One advantage of PAE is that it preserves future treatment options. If PAE doesn’t provide adequate symptom relief, TURP or other surgical procedures remain available. In contrast, TURP is generally a one-time definitive procedure, though repeat TURP can be performed if prostate tissue regrows years later. This flexibility allows men to try the less invasive approach first, reserving surgery as a backup option if needed.

Who Is a Good Candidate for Each Procedure

Determining whether PAE or TURP better suits an individual’s needs requires consideration of multiple factors. PAE works best for men with moderate to large prostates (typically thirty to eighty grams) who have bothersome urinary symptoms but haven’t developed complications like bladder stones or severe bladder dysfunction.
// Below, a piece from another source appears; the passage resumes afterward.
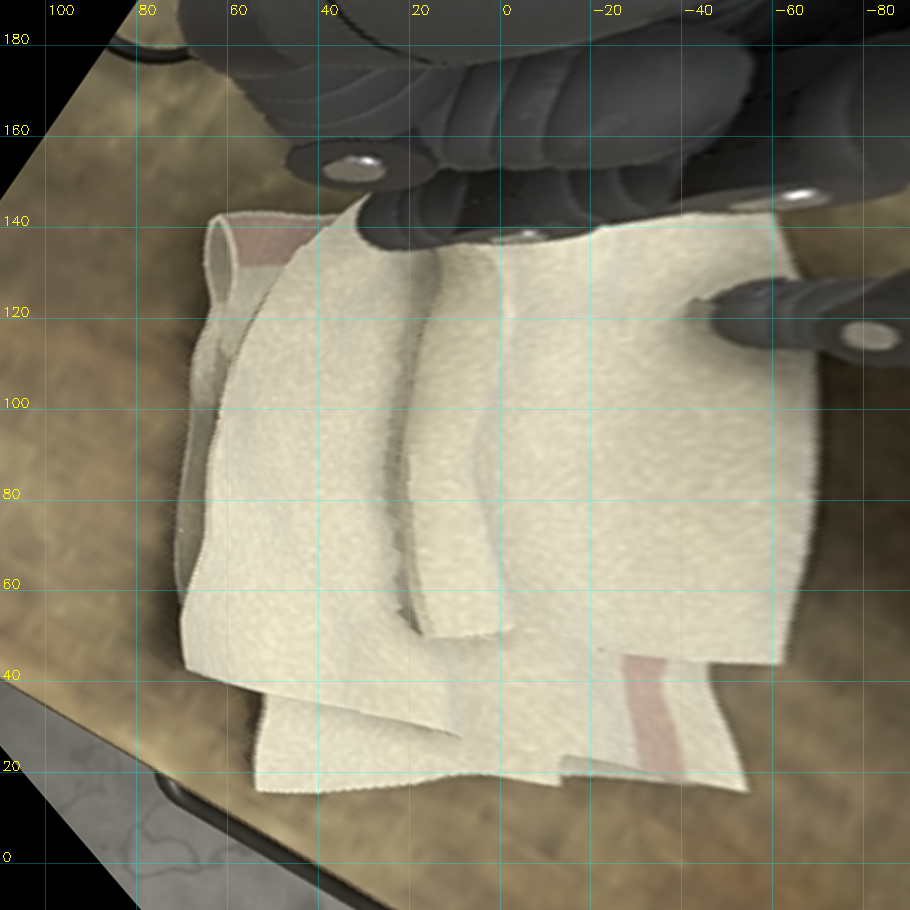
Men who prioritize preserving sexual function, want to avoid surgery and hospitalization, or have medical conditions that increase surgical risk often find PAE particularly appealing.

 

TURP may be preferable for men with very large prostates exceeding eighty to one hundred grams, those who have developed complications requiring surgical intervention such as bladder stones or severe bladder damage, or men who prefer a single definitive procedure with faster initial symptom relief. Some men simply feel more comfortable with the established track record of TURP, which has been performed for decades with well-documented outcomes.

 

At Texas I.R., the approach emphasizes thorough evaluation and honest discussion of all options. Dr. Rafiei reviews each man’s prostate size, symptom severity, medical history, and personal priorities to recommend the most appropriate treatment approach. To explore whether PAE might be right for your situation, contact PAE in Katy to schedule a consultation.

 

The next article in this series, BPH Medications vs. PAE: Comparing Long-Term Effectiveness and Side Effects, examines how PAE compares to medical management with prescription medications.

Make an Informed Decision

You don’t have to accept surgery as your only option for BPH relief. PAE offers a proven, minimally invasive alternative that preserves sexual function, requires minimal recovery time, and achieves comparable symptom improvement. Take the time to learn about both approaches so you can choose the treatment that aligns with your health goals and personal priorities.